My mom used to say at the end of a vacation, special things wouldn't be special if they were regular. I know plenty of regular things that are special and will never cease to make me happy. Like grande, half skim, half soy, two pump pepermint lattes. Or smiles. Or love.
But, there are somethings that just wouldn't be as special if they were regulars. Like waking up every morning to a beautiful beach, a big breakfast, and a relaxing day. It may take a while for that to get boring, but eventually it would. That's why going on vacation every once in a while gives us so many butterflies we can't sleep the night before. That's why when William asked if Uncle Tim and Aunt Izzie could just go back to Vermont and I could stay with them forever, she told them that I would eventually have to be the one that made them go to school, and do their homework, and go to bed, and eat real food instead of junkfood. She had a point. As great as it was to stay with the boys all weekend, it had to end before it lost all sense of excitement and specialty.

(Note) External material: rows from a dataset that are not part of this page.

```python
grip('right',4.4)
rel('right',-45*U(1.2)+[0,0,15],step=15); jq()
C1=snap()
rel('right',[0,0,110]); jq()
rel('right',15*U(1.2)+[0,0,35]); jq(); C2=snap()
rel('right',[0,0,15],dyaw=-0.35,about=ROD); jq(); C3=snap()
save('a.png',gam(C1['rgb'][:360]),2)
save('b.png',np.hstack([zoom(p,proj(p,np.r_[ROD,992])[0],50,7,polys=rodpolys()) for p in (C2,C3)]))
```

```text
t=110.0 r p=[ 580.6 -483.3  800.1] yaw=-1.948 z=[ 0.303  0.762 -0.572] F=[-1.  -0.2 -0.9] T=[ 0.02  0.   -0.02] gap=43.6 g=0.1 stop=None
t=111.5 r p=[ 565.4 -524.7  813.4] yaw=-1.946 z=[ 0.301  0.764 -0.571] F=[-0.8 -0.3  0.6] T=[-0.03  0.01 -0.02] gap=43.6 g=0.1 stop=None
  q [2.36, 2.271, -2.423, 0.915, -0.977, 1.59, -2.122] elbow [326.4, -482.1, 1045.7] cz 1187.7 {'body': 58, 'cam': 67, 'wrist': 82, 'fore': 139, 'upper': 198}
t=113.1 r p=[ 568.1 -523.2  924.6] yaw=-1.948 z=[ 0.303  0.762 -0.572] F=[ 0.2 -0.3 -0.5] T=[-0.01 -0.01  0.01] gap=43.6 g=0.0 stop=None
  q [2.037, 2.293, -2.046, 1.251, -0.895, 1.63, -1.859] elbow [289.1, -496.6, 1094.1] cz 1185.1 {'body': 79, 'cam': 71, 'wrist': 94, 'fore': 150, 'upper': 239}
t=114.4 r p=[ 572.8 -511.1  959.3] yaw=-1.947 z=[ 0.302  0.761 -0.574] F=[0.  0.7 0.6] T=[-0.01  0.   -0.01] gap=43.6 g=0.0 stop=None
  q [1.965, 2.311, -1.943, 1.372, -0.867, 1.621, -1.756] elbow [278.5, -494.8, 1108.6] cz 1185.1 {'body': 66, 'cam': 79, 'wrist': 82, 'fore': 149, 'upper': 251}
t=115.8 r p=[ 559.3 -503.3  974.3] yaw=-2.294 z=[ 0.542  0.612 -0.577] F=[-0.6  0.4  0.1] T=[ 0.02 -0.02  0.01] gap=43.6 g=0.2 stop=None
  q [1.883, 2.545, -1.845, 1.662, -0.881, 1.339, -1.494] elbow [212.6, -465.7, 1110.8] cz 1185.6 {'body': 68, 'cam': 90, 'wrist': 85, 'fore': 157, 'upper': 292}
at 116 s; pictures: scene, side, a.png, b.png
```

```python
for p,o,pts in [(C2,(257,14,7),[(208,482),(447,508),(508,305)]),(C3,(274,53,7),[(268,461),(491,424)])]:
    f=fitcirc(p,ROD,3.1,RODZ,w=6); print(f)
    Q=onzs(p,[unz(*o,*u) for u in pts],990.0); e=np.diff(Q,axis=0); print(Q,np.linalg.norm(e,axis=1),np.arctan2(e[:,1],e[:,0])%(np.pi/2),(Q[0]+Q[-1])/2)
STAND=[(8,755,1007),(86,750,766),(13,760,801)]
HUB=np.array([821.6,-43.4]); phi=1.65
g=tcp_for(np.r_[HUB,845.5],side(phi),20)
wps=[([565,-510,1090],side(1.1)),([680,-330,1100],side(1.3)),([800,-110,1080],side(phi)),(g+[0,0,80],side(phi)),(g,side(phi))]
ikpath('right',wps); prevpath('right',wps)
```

Driving home though, I got that feeling. The one that you get when you spent so long looking forward to something and then it's over and even though it was just as great as you thought it would be, you don't quite know what to do for a moment. It's a sad feeling. I've been looking forward to staying with the boys for months and even though it was exhausting and I needed some me time, I couldn't stop the tears as I drove away.
I love the life and excitement of being with them and for this weekend, I felt needed. It's always fun to feel needed and definitely fun to do something out of the normal routine. The loud, crazy boys were a welcomed change to the annoying college girls that I usually live with.
The scary part of the weekend was thinking about the phone call I received on Wednesday before I left. A job offer from Jason. First reaction? Thank goodness! The search is over and the offer is perfect! Second reaction? I'm soooo not ready for college to end. Third? The Chicago/Denver dilemma will never end. While I was thrilled at the offer, I was simultaneously devastated that it meant I'd be leaving Chicago. And the Dugan's. I know the feeling would be the same had the offer been in Chicago and I was that far away from my mountains and my family, but still. The knot was there and even though I don't see them all the time or even every weekend, the thought of only seeing them twice a year and having to share them then, was a lot to stomach coming off the weekend as I did.
I know that the offer is right. That for now (post-graduation), for some reason, Denver is where I should be... but is it unfair to say that I'm not ready for my magical Chicago life as a student to end? Cuz it's a really good thing.